We need just enough skills to create the UX that leads to the post-UX UX. And that's a hell of a lot less than what we’ve been told we need. Your users must be able to hear you, so try to not speak too quickly for the room acoustics. They must be able to see what's on the screen, so it's worth paying attention to text and graphic sizes and contrast. And they must be able to stay awake and focused, so it's worth trying to have some sense of pacing and variety, though there's a surprisingly easy presentation hack for this. A hack that violates a lot of the standard presentation slide advice. A key to helping your audience stay focused is to NOT maintain a consistent look and feel.
If you watch my presentations, you'll see my slides frequently shifting from black text on white background to white text on black background. I change fonts. I place the text in different (yes, random) places on the screen from slide to slide. I do almost everything you are NOT supposed to do. I do not make beautiful slides. I often use way too many slides (300+ in my last 1 hour talk).
I have taken this to an extreme that sometimes does get in the way, drawing attention to itself, and that is the one thing I am working to correct. If too many fonts and variations becomes noticeable on its own, then I've just violated the "UI should vanish" rule. The goal is to have enough variety to keep their brain alert, but not so extreme that it draws attention to itself.

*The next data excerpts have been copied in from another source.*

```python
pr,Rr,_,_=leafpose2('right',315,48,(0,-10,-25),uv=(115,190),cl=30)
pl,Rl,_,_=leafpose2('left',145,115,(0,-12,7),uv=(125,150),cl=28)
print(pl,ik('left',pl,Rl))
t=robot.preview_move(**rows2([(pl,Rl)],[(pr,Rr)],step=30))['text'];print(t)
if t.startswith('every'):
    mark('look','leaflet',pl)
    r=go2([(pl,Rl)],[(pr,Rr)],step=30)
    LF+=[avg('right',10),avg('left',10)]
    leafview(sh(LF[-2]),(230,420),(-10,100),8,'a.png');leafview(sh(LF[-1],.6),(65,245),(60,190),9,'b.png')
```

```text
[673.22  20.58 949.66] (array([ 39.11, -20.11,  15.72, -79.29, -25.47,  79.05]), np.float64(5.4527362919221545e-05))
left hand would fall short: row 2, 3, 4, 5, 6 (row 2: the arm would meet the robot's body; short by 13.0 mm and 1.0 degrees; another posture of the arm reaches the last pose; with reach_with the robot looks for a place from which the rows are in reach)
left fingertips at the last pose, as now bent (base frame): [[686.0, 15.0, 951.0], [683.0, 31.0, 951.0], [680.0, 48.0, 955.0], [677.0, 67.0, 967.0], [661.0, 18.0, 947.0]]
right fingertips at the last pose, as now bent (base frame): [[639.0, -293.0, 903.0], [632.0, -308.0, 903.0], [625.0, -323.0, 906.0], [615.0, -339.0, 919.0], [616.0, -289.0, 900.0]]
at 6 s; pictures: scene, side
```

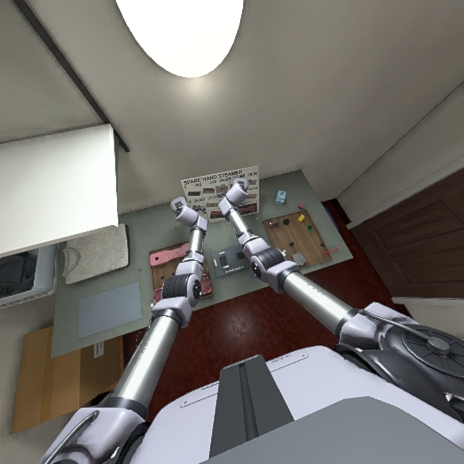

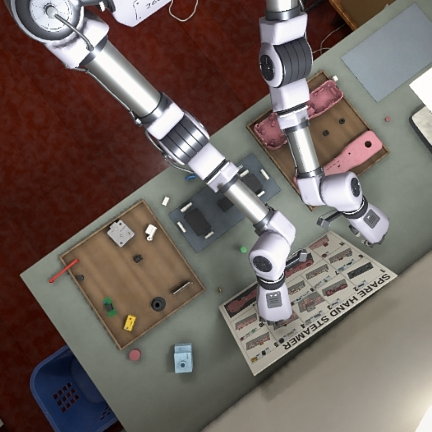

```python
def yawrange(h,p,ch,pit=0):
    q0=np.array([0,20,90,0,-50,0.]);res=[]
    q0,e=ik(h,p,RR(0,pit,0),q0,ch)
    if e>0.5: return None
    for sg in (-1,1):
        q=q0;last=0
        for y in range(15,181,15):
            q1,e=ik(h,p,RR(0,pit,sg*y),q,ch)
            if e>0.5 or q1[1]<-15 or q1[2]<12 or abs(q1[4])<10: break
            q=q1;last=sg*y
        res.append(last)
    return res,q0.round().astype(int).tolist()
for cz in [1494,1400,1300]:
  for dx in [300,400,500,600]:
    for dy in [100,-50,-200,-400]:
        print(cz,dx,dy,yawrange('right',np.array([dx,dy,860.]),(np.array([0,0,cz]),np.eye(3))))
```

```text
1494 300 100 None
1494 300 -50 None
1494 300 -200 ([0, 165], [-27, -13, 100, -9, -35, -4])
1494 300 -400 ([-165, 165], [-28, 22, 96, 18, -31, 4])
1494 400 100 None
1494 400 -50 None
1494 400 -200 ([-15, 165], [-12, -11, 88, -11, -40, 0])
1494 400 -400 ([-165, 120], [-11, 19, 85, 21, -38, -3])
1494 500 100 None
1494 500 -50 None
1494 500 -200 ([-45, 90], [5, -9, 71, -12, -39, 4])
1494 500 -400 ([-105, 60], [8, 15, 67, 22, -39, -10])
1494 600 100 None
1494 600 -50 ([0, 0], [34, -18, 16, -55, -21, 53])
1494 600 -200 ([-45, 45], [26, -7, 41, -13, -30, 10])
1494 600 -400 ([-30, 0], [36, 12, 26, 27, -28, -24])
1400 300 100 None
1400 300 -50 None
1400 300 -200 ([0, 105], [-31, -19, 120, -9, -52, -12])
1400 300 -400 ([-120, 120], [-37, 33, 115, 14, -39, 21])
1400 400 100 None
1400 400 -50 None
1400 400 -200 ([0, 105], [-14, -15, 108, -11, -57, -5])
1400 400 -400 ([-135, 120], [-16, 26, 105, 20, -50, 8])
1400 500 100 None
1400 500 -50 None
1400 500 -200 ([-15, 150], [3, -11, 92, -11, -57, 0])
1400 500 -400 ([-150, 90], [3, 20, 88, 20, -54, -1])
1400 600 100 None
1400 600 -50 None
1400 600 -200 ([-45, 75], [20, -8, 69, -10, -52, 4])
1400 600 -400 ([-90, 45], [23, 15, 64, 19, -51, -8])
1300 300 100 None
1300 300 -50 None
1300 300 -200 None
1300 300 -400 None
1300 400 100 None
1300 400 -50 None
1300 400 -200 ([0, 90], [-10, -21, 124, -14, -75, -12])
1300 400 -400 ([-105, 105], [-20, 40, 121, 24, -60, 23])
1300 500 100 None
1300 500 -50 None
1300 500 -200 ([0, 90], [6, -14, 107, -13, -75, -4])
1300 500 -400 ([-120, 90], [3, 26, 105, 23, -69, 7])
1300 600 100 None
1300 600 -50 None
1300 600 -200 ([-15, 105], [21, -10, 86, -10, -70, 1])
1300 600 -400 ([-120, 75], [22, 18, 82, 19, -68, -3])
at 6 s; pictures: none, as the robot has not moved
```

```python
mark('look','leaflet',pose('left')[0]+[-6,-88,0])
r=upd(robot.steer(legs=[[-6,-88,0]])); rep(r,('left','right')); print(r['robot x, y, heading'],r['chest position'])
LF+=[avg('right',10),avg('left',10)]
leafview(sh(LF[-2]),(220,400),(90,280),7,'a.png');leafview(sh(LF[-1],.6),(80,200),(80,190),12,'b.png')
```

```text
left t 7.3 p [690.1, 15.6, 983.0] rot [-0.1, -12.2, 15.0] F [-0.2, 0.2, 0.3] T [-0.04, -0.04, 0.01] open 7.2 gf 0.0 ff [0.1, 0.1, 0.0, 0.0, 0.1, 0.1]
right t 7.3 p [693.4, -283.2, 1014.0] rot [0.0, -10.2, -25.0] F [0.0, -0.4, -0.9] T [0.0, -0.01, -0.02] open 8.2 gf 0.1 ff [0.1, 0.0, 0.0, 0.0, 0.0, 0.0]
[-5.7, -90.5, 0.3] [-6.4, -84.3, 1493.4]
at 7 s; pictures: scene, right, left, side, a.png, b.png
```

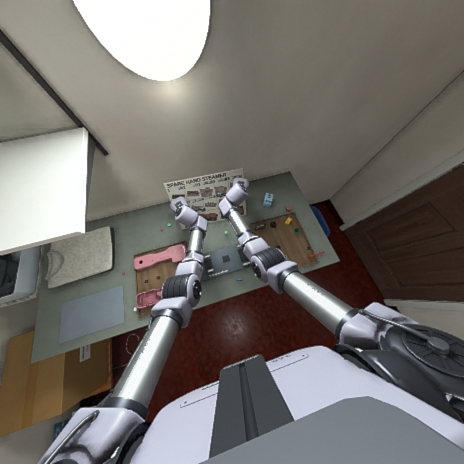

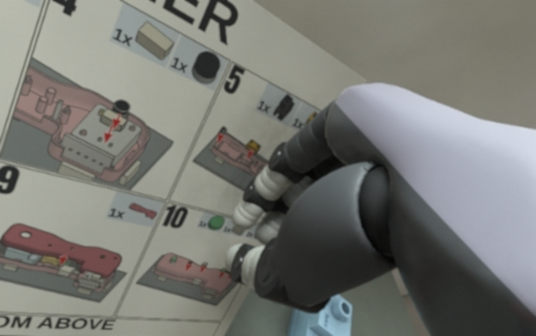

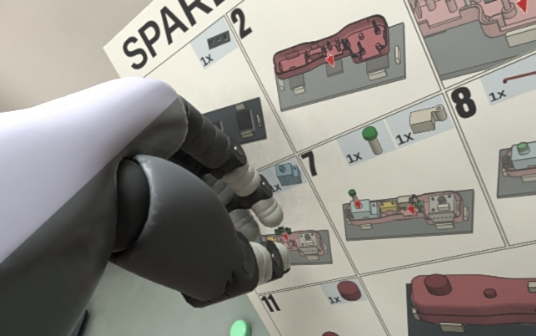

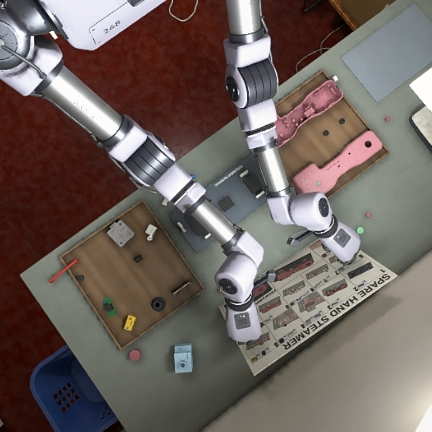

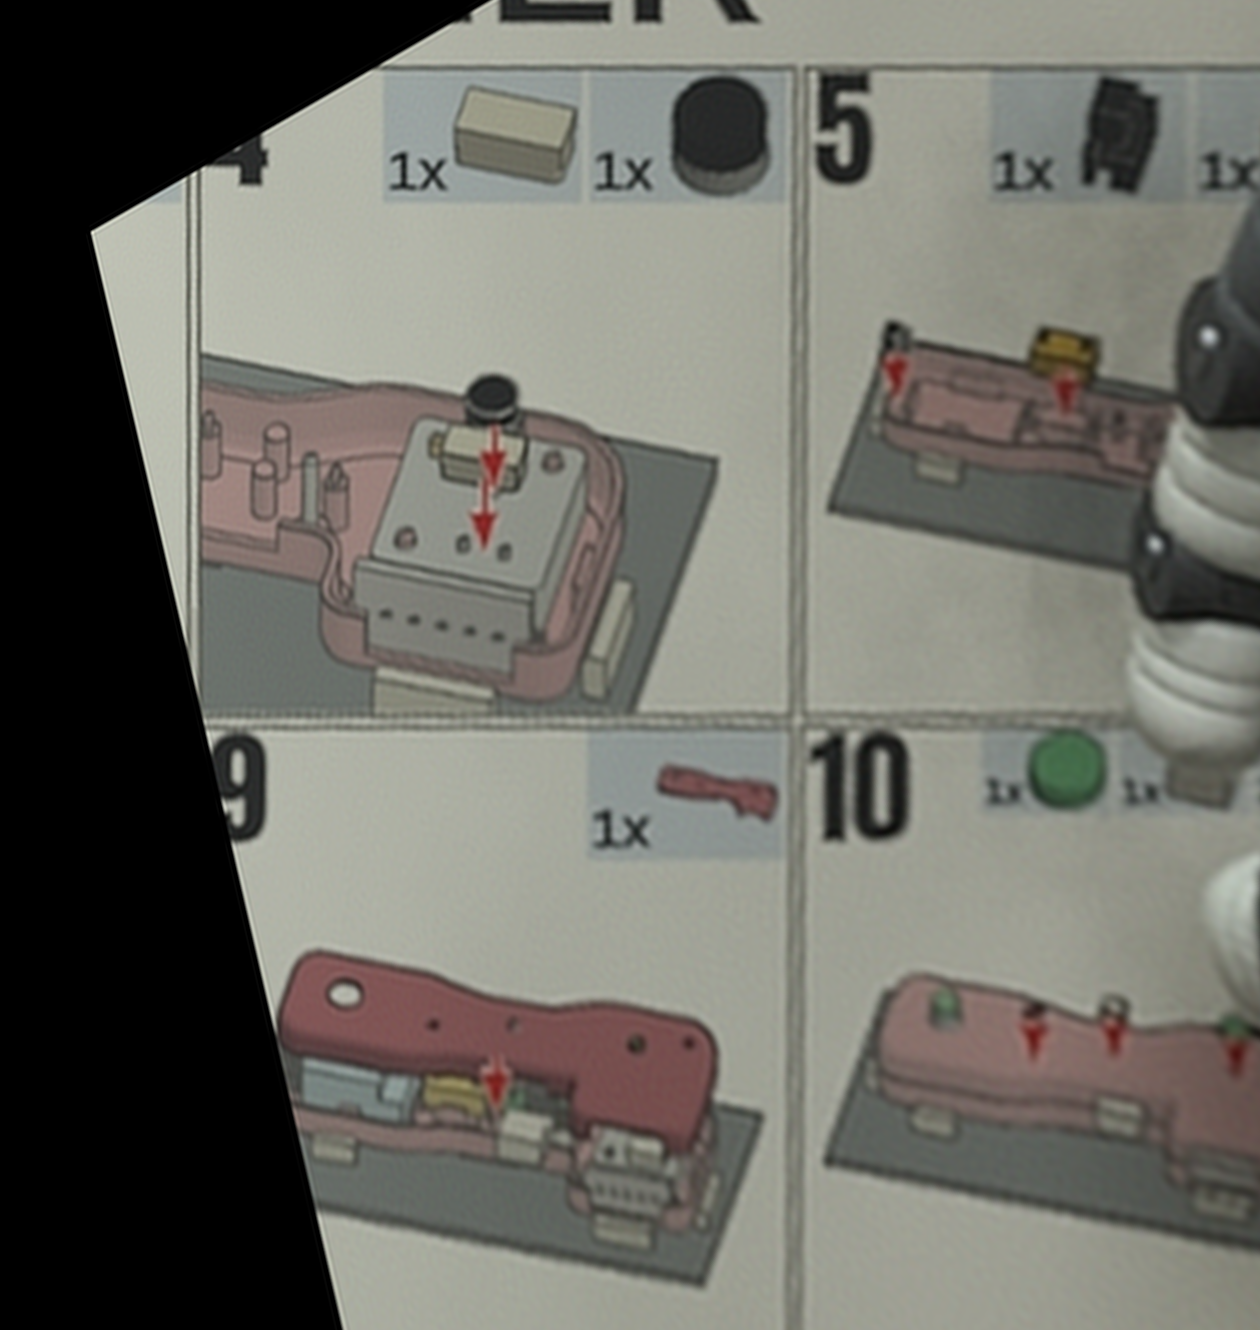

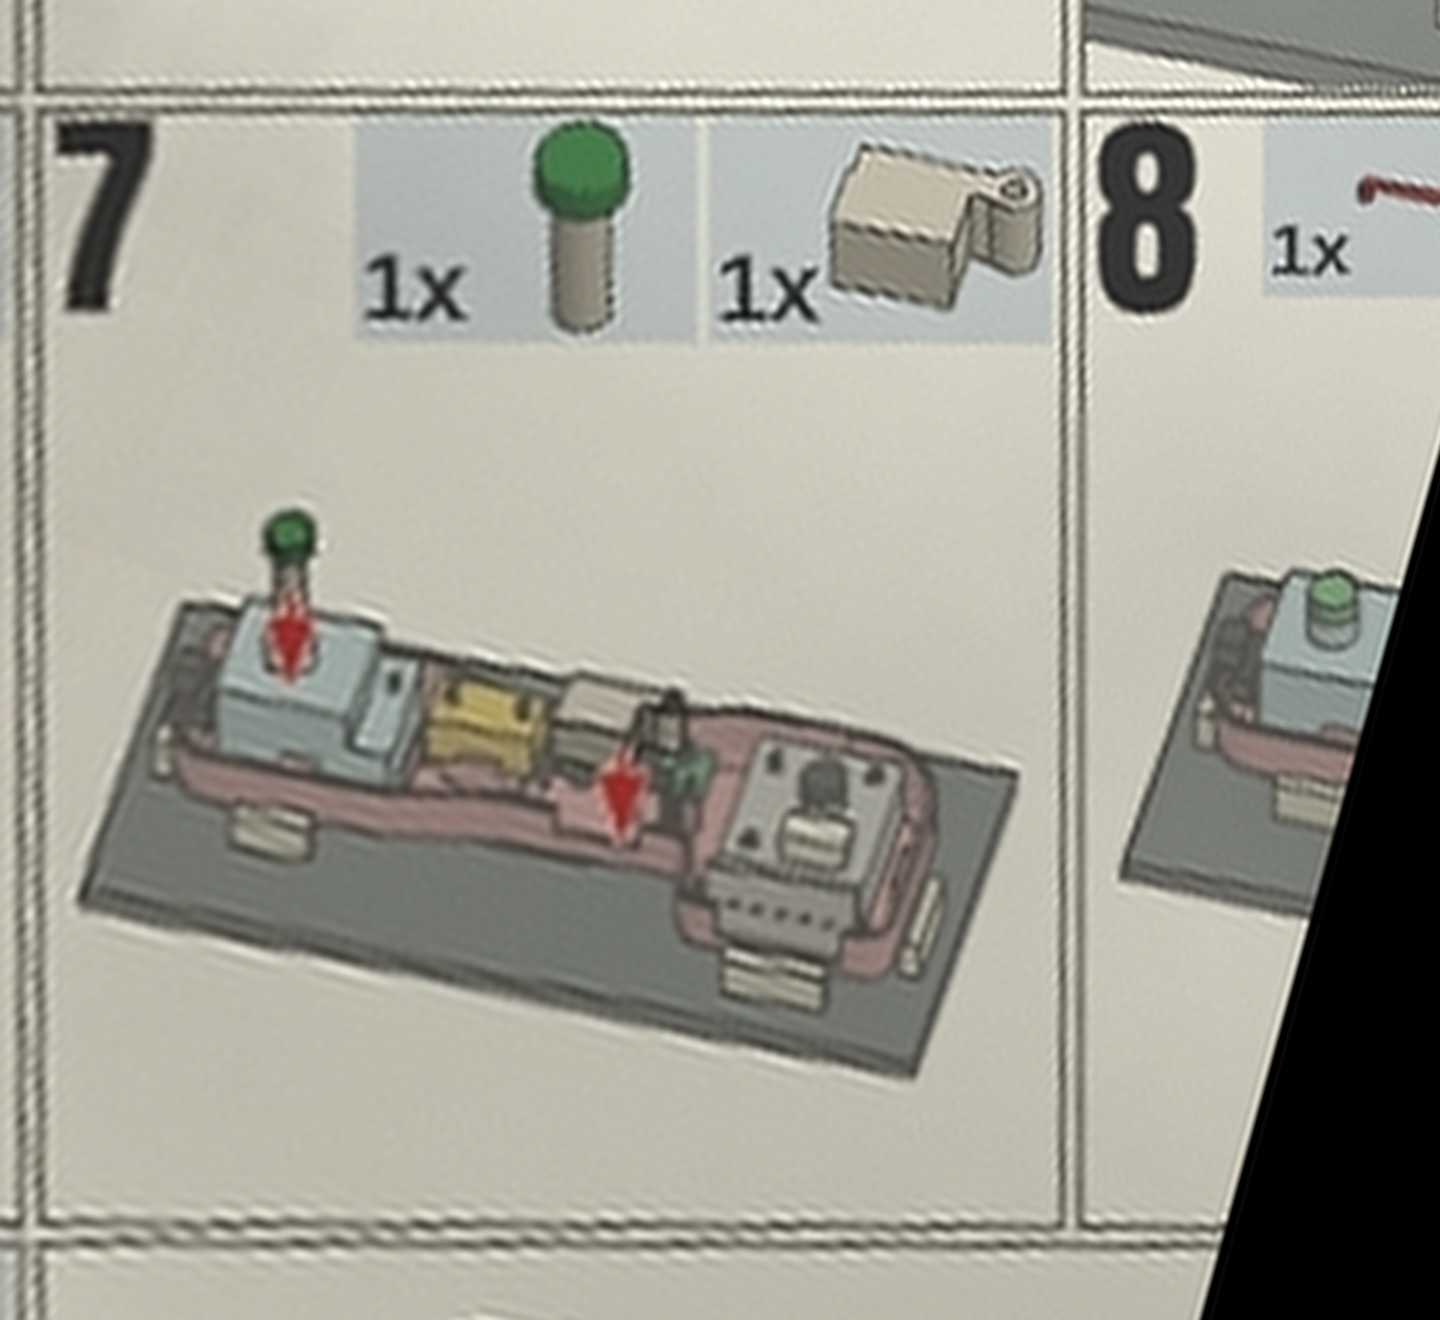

And what of the three-act, emotional hook, narrative arc? What about personal stories, appropriate humor, etc.? None of this really matters unless/except in service to the user experience you're designing for. And again, there is a surprisingly simple trick that is usually just as effective as the most artfully-crafted narrative:
Open with a question they would very much like an answer for.
That's it. Pose a question. You don't have to announce you're going to answer it, just… start. If you're looking for an opening phrase, try something like, “Imagine you want to…” and then go. Don't hesitate. And whatever you do, do NOT try to “establish your credibility”. Never try to tell them or sell them on why they should listen to you. If the question is one they want answered, their brain won't let it go. The rest of the presentation is just a steady reveal of the answer(s).
Be the UI
When I give a presentation, whether it's a mega-event keynote or a small intimate meeting, I have one crucial rule: nobody is allowed to introduce me. If they insist, then it must be only my name (though I try to discourage that too). And I do not introduce myself. This has been my rule since my first conference, and not only does it send the message that I (the presenter) am not what matters, it's also a powerful stage-fright reducer. It lets you step up to the podium as a UI rather than The Presenter. This matters.
Because if YOU are a UI, then what is a presenter’s introduction? That annoying splash screen.
If you, like me, struggle with terrifying stage-fright, you might try this: as you prepare a presentation, keep a giant post-it in front of you that says, “YOU ARE JUST A UI”. Keep the focus off of you so you can get on with creating an experience for the people who do matter: your audience. Your users. Because every moment we spend obsessing over how this will make us look is a moment NOT devoted to how our presentation will make them look.